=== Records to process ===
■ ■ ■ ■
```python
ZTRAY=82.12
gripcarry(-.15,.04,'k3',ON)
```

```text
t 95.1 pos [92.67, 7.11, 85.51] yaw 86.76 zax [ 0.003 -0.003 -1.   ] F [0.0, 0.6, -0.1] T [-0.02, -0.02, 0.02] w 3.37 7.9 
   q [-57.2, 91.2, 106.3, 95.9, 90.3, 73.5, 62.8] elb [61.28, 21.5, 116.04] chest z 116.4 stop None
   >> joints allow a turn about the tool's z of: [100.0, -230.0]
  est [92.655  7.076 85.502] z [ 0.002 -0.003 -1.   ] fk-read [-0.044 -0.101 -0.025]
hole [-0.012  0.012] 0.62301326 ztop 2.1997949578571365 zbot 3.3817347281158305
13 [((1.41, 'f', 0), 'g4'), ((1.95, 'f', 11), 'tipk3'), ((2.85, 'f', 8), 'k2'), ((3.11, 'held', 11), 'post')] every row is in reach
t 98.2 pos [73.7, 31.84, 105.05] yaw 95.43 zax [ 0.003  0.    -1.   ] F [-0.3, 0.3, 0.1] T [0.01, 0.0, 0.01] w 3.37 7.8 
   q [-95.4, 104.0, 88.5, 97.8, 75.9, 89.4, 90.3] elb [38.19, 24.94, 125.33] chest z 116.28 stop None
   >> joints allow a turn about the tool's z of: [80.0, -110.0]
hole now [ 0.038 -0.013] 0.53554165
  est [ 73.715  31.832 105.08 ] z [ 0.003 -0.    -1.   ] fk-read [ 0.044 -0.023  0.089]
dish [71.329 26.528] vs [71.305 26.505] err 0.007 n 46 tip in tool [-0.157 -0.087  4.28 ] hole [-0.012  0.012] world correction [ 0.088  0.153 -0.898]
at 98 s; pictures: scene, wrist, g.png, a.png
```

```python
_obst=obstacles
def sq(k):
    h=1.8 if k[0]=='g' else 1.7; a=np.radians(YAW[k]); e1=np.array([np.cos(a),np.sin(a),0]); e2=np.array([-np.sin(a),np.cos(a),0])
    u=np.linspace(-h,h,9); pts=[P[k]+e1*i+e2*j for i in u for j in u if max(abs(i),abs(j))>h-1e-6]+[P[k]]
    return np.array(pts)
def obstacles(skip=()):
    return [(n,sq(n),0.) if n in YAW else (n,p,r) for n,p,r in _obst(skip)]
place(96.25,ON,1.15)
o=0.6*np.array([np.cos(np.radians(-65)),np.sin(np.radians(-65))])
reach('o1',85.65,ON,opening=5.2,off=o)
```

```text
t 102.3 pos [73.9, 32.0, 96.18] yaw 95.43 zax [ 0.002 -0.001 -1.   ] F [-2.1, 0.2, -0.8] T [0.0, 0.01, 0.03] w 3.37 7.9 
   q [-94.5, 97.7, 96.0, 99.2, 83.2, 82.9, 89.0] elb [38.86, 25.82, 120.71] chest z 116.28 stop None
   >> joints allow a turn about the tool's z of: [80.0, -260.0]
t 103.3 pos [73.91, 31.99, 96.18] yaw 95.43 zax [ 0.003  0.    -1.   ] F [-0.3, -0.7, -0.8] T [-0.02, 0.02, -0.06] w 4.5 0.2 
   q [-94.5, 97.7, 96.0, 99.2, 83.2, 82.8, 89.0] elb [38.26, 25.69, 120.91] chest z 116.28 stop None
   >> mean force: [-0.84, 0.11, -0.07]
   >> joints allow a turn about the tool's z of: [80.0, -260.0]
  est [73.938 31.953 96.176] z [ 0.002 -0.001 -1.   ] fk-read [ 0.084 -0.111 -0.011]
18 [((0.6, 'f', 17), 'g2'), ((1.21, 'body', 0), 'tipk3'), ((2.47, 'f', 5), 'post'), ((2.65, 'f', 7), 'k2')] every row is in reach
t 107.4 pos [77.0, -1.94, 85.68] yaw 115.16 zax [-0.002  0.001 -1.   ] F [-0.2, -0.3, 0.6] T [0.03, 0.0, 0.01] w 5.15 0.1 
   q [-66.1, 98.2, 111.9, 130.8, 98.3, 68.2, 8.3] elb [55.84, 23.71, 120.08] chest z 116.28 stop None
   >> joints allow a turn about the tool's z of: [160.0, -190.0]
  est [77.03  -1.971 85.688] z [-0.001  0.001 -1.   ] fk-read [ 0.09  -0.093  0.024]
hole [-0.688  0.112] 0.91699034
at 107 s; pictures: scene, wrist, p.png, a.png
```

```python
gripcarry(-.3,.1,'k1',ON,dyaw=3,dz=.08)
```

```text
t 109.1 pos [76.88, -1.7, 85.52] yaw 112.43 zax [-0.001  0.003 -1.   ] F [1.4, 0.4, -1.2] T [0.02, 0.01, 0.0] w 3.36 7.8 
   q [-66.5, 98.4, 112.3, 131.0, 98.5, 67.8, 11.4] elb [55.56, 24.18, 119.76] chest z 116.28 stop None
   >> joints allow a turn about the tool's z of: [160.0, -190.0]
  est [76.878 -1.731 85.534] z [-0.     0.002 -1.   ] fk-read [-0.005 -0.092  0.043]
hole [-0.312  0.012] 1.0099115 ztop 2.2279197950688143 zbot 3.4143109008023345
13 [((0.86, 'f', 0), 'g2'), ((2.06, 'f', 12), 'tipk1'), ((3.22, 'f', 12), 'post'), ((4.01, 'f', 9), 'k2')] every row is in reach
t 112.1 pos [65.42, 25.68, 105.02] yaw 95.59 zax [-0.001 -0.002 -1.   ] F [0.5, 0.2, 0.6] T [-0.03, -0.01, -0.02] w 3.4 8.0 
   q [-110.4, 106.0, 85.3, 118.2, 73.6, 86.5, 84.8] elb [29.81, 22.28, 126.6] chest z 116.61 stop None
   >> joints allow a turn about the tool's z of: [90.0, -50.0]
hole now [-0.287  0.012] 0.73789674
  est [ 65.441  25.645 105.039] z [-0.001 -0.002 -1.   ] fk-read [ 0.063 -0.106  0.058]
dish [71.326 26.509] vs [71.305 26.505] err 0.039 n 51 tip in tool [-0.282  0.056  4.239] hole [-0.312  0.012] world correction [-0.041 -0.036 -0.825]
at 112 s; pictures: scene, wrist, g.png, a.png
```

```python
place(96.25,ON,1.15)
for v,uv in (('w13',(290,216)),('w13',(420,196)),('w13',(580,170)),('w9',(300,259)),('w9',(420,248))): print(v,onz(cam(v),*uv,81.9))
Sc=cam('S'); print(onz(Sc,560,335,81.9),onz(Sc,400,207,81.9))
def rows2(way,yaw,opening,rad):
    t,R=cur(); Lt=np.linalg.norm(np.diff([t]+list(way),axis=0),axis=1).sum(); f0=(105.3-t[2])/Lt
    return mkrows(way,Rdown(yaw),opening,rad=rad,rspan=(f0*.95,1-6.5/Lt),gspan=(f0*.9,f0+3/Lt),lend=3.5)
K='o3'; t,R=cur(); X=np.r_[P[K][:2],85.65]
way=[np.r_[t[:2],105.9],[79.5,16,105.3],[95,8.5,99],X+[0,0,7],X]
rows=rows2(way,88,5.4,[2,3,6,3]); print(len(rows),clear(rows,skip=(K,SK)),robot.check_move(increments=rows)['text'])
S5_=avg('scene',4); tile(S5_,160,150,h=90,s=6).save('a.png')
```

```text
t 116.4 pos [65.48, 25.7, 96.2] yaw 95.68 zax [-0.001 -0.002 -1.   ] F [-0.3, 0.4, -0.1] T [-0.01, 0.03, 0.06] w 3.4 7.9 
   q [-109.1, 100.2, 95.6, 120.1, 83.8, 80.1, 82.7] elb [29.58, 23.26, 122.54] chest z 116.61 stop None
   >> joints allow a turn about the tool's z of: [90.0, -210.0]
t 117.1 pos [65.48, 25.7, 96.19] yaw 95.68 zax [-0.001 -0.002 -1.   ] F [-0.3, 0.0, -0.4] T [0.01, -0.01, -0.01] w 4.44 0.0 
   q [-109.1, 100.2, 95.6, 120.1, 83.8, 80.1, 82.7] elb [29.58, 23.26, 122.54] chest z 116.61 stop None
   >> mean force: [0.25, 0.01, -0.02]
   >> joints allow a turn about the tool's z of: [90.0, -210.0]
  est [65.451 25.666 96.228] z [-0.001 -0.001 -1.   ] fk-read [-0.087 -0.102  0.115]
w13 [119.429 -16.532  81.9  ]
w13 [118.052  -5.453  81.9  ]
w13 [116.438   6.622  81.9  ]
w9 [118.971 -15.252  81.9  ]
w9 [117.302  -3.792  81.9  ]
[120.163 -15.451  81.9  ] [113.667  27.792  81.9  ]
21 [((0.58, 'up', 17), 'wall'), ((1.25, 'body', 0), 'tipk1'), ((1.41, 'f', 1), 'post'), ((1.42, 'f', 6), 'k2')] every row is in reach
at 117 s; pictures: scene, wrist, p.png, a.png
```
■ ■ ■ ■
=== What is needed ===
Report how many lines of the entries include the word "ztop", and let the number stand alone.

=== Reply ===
2